Лицо девушки будто бы озарилось солнечным светом; она протянула обе руки, чтобы взять у дяди поношенную перчатку для верховой езды, и в голосе ее звучала искренняя готовность, придающая особую ценность даже самой скромной услуге.

– Смотрю, моя щедрая дарительница вся в трудах. Я могу тебе чем-то помочь? – спросил дядюшка, разглядывая стол.

– Нет, спасибо, вот разве что ты знаешь, как вернуть мне прежний интерес и удовольствие. Не кажется ли тебе, что возиться с подарками очень скучно, если только они не предназначены людям, которых ты любишь и которые любят тебя? – На последних словах голос ее дрогнул.

– Тем, кто мне безразличен, я попросту ничего не дарю. Не вижу в этом смысла, особенно в Рождество, когда в каждое дело нужно вкладывать душу. Если все эти «пустячки» для любезных друзей, у тебя их очень много.

– Я раньше считала их друзьями, но многие ими не являются, в том-то и проблема, сэр.

– Расскажи подробнее, душа моя, и брось ты эту старую перчатку, – сказал дядя Алек, присаживаясь рядом с выражением искренней заинтересованности.

Но Роза не выпустила перчатку и с нажимом произнесла:

– Нет-нет, мне за работой проще! Я просто не представляю, как смотреть тебе в глаза и одновременно рассказывать, какая я дурная и мнительная, – добавила она, не отрываясь от работы.

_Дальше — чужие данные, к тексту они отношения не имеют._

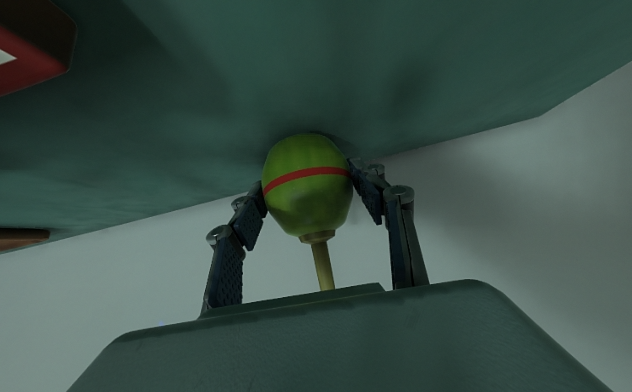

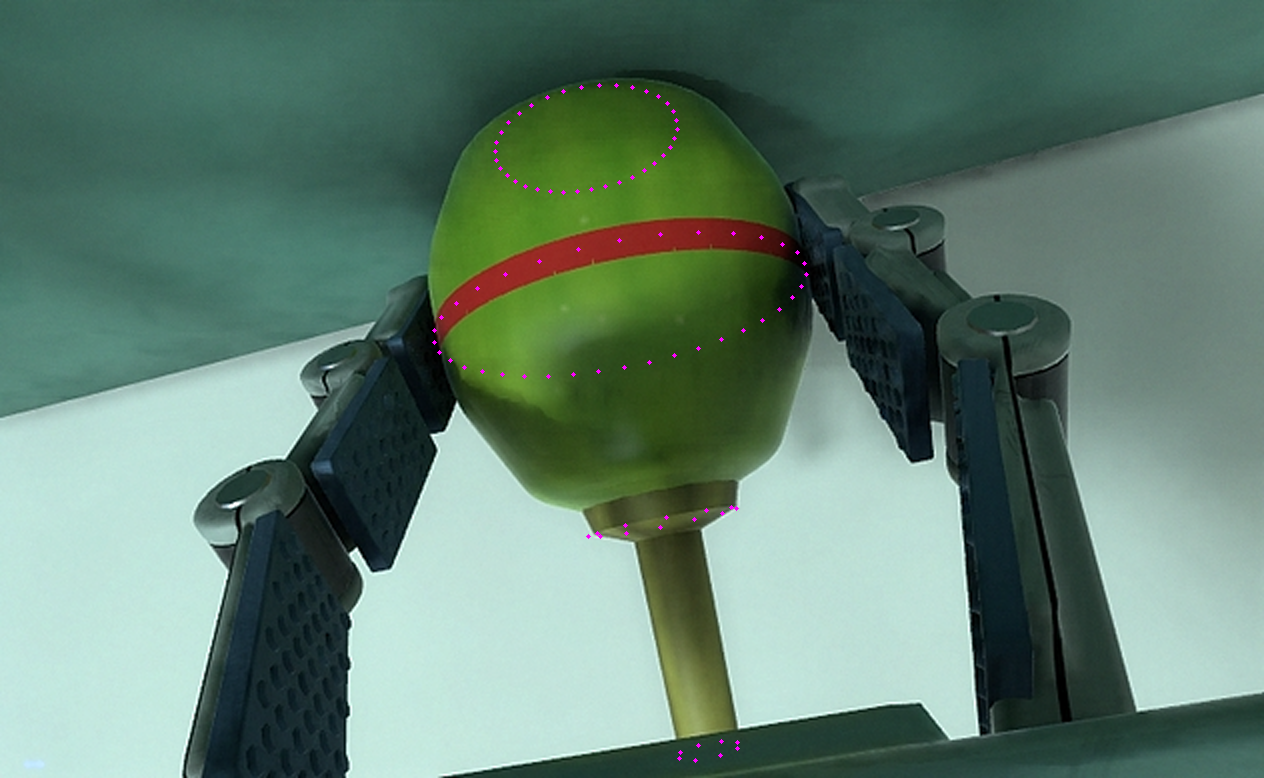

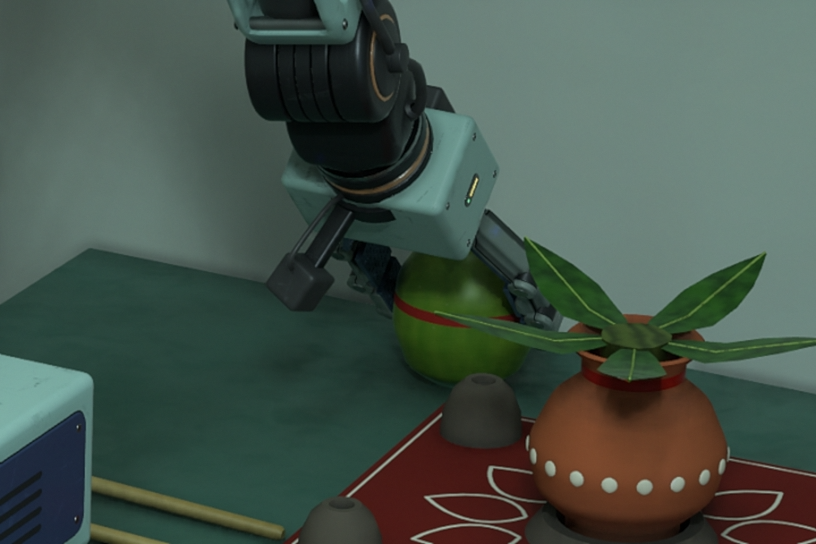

– Ладно, готов выслушать признания в любых проступках, даже буду рад, ибо в последнее время часто вижу, что глаза у моей девочки затуманены, а в голосе звучат тревожные нотки. Что, Роза, у чаши, которая обещала быть такой сладкой, оказался горький привкус?

– Да, дядюшка. Я пыталась горечи не замечать, но она там есть, и мне это не по душе. Стыдно признаваться, но лучше уж это сделать, потому что ты обязательно покажешь мне, как вернуть прежнюю сладость, или заверишь, что горечь мне только на пользу, – как заверял, когда я изучала медицину.